Nous sommes dans la tête de Lauri, qui tient une sorte de journal secret. Nous partageons ses hantises et ses paradoxes émotionnels. Nous suivons, sans joie mais avec une insoutenable solidarité, sa quête torve. Nous constatons aussi, ainsi, par le petit bout de la lorgnette, la faillite contemporaine de la parentalité. Le père disparaît, c’est l’arlésienne, sa cruelle absence se fait sentir à chaque instant et, l’un dans l’autre, on en souffre plus que de son abusive présence d’autrefois. La mère, prisonnière désormais de la monoparentalité classique la plus chambranlante, tâtonne et erre. Elle ne peut pas vraiment cerner les détails fins de la masculinité naissante. Elle se remue dans des rets, il lui manque des accès cruciaux de compréhension, certains compartiments lui restent hermétiquement fermés. Et même quand elle se fait aider de sa sœur, tante-tata-tante de ses fils, elle continue de manquer de prise. Elle n’assure pas, elle panique, elle dérape, elle s’esquive. Sur ce point, Loana Hoarau (qui, rappelons-le, est une femme) le signale sans hésiter ni tergiverser: ça manque d’hommes, tout ça.

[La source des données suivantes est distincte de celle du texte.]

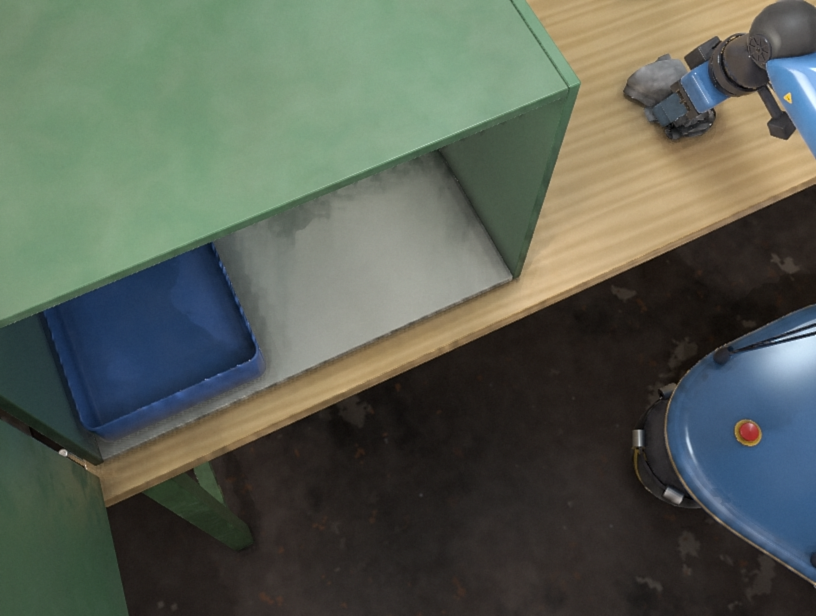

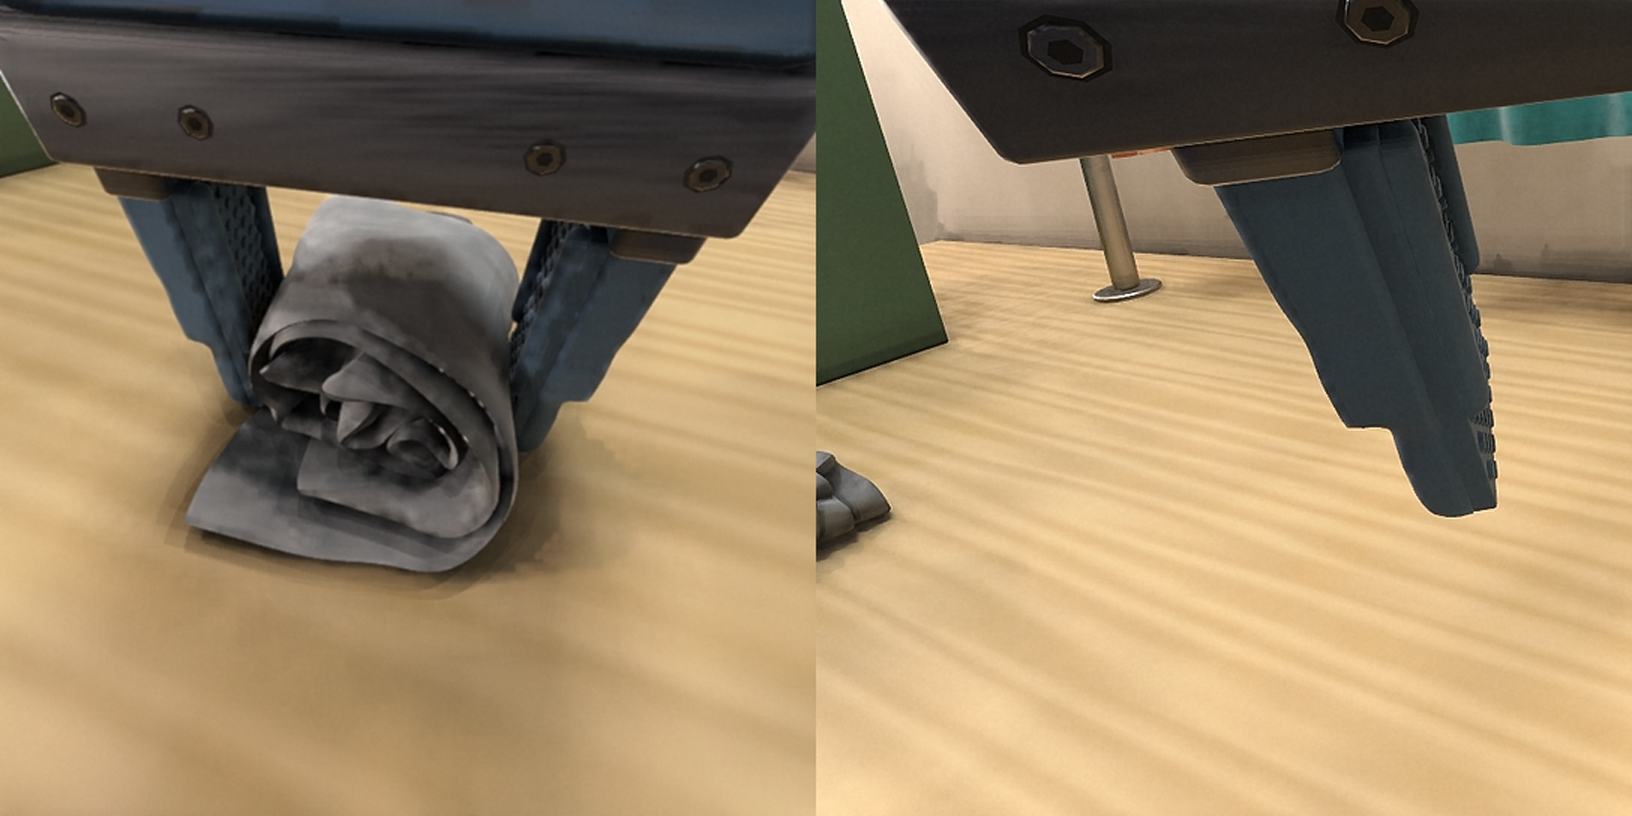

Tant et tant que le seul homme à occuper l’espace, c’est Nell. Jeune adulte mal bâti, traumatisé lui aussi par des excès paternels secrets, ancien petit maître battu qui aujourd’hui bat son chien, abuseur convulsionnaire, autorité sommaire, tyran terrible parce qu’infantile, brute imprévisible et rigide, faux parent incomplet, Nell semble être partout sauf à la place où il devrait rester. En un mot, il joue le papa putatif de toc et, fatalement, il le fait à sa manière… Et Lauri va se définir en Nell. Lauri va se configurer sous Nell, de par Nell, et autour de Nell. À bon chat bon rat etcetera. Sauf que là, ça ne marche vraiment pas. Le rat est pas si bon que ça. Il se fait écraser, dominer, violenter. Il se fait molester… comme on dit dans le jargon creux des impudents pudiques juridiques. Et le drame de se déployer, sur quelques années. Les petits garçons qui grandissent lancent ici la danse mais les petites filles, qui grandissent aussi, vont vite se joindre au cauchemar. C’est Lauri en personne qui les fera entrer dans cet enfer, car, malgré sa trajectoire de sexualité esquintée, il aime les filles, ce garçon. Son frère les aime aussi, d’ailleurs. Si bien que les petites filles, puis jeunes filles, puis jeunes femmes, n’y couperons pas, elles non plus.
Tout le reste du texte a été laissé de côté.